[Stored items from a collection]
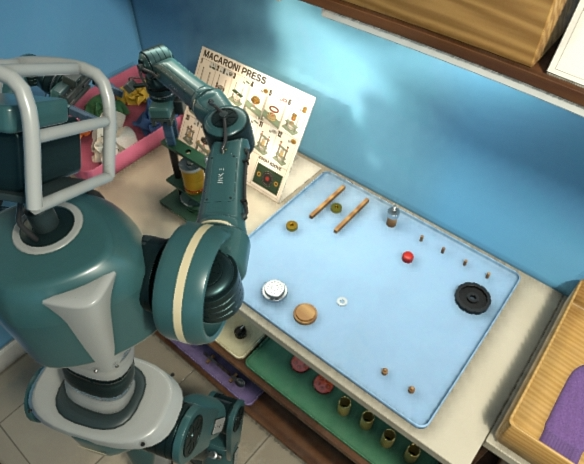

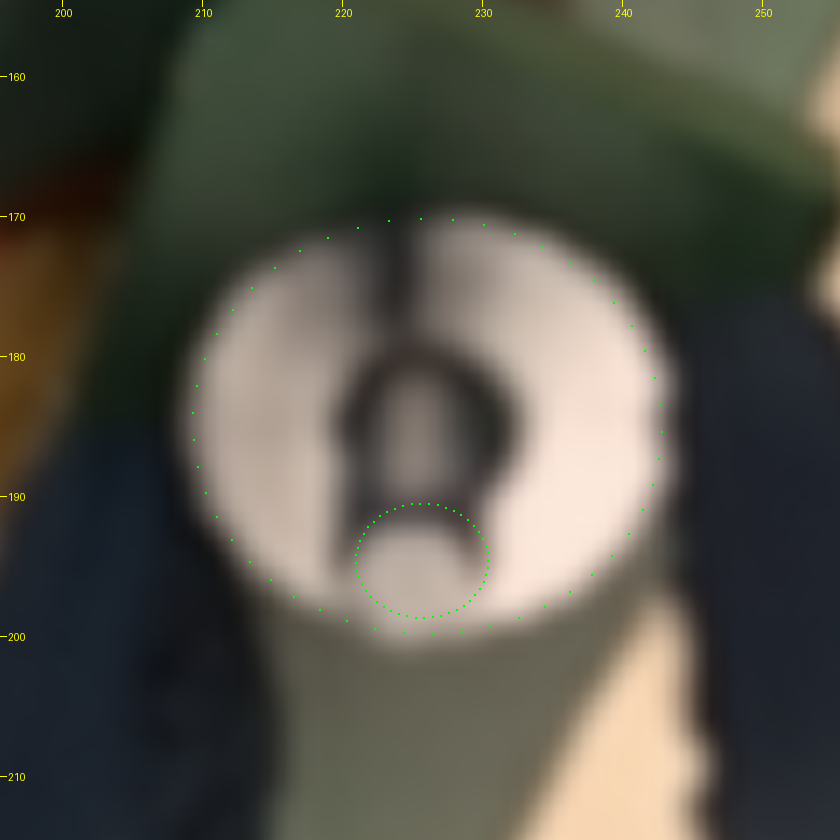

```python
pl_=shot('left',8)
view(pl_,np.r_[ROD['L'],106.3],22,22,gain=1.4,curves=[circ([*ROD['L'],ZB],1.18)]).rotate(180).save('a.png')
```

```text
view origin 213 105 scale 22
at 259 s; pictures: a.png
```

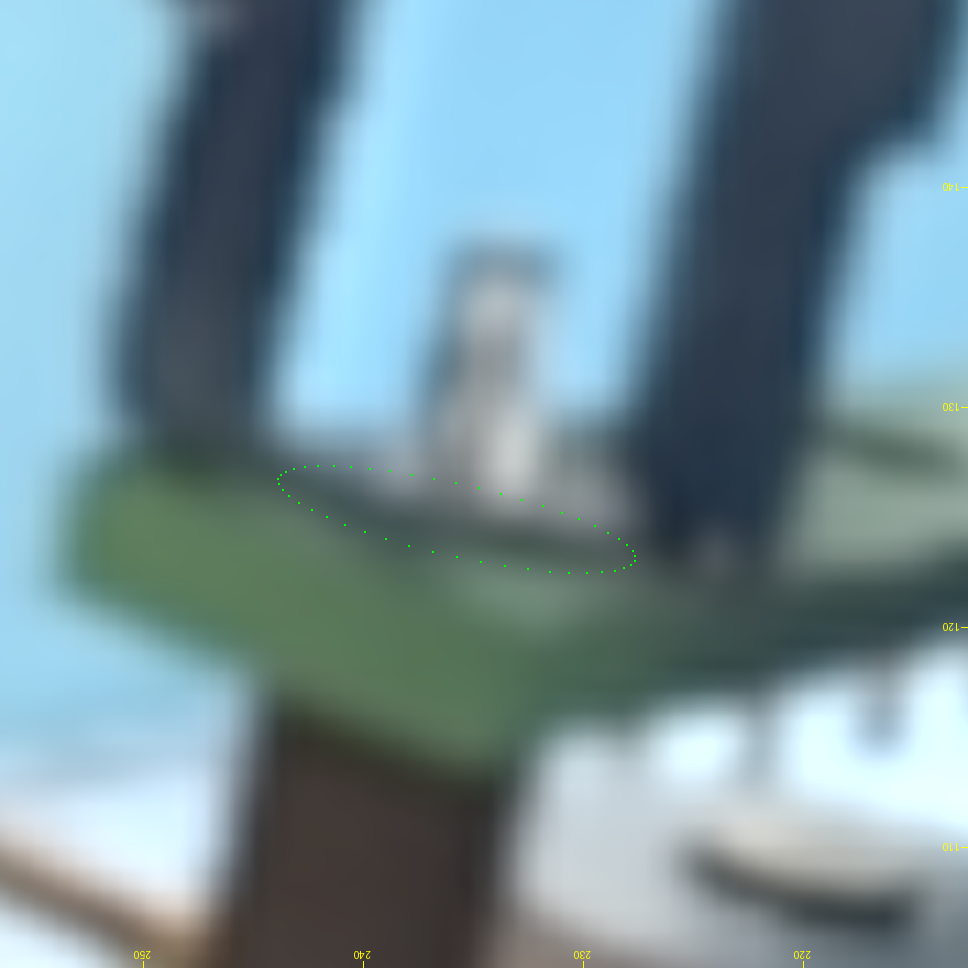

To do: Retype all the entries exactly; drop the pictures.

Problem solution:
```python
pl_=shot('left',8)
view(pl_,np.r_[ROD['L'],106.3],22,22,gain=1.4,curves=[circ([*ROD['L'],ZB],1.18)]).rotate(180).save('a.png')
```

```text
view origin 213 105 scale 22
at 259 s; pictures: a.png
```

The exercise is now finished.